Episode 31: “SKELETONS IN THE CLOSET”

For a newcomer like me, one of the most disturbing phenomena of Parisian high society is the fashion of embalming. That famous expression of Thackeray: “a skeleton in every house”, is literally true in the case of the families of “Le Tout-Paris”. Only that instead of skeletons, we would talk about “embalmed corpses”. If you want to inherit the family’s title of nobility, you have to strictly comply with everything decreed by the deceased in his will. And one of the most frequent testamentary stipulations is: “My heir will ensure that my death is not an impediment for me to continue going weekly to the salon of Mme. X”. Which necessarily involves embalming the corpse. (Unless, of course, you have the very poor taste of attending an elegant salon accompanied by a corpse in decomposition.) The ill reputation of arrogance borne by some Parisian aristocrats, who don’t even deign to respond to your greeting when you meet them (you have to pay attention to the fact that they always go on the arm of someone to support them, whether it be a family member or a trusted servant), it is due to this phenomenon: simply, they don’t greet because they are dead. To further complicate things, the curiosity to know what their peers say about them after they die, pushes some members of “Le Tout-Paris” to pretend his death and attend the salons embalmed and accompanied by a servant, imitating thus the authentic dead ones. This fashion of embalming distorts the social life of the upper class, because a person whom you thought was dead, the following week may show up alive and well. This is called sarcastically “to resurrect”. “So-and-so has resurrected” is often heard in the salons.
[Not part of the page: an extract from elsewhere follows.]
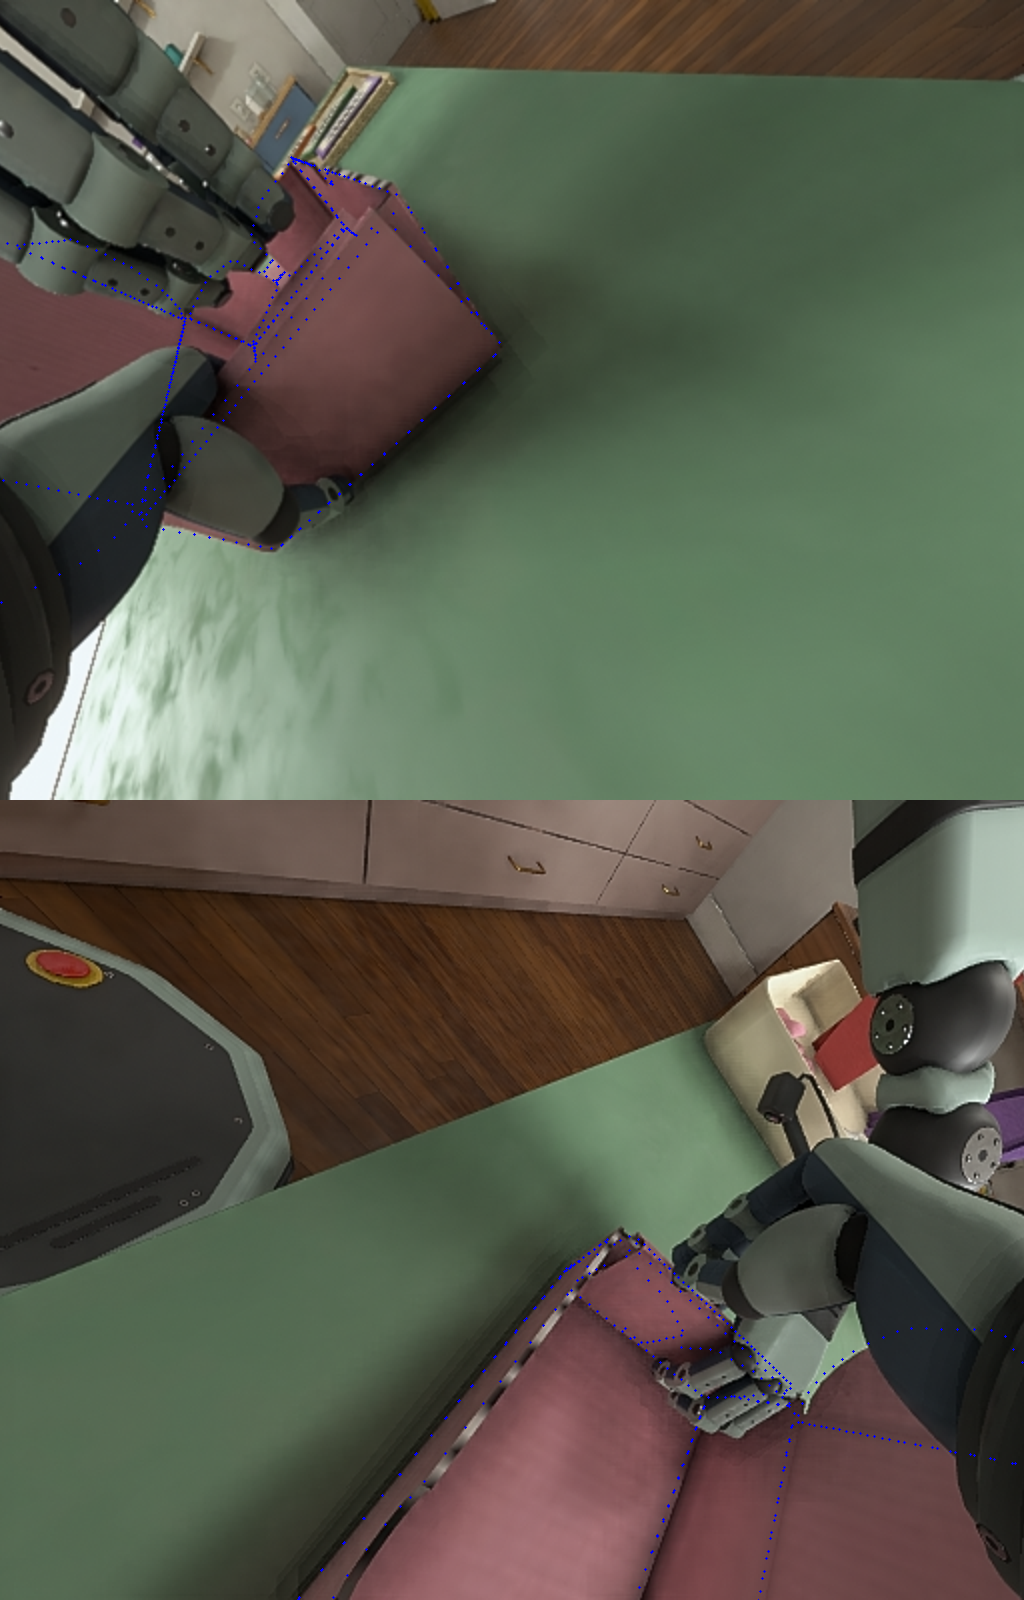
Hence, I never trust the vital status of a person of high society. (The embalmers perform real wonders with the corpses, therefore someone may look more full of live when dead than when he was alive.) It is for this reason that, at the beginning of my incorporation into the Parisian salons, I acquired the ugly habit of pinching the visitors. This earned me a bad reputation among the «salonnières» until, adhering to the most elementary rules of etiquette, I stopped doing it.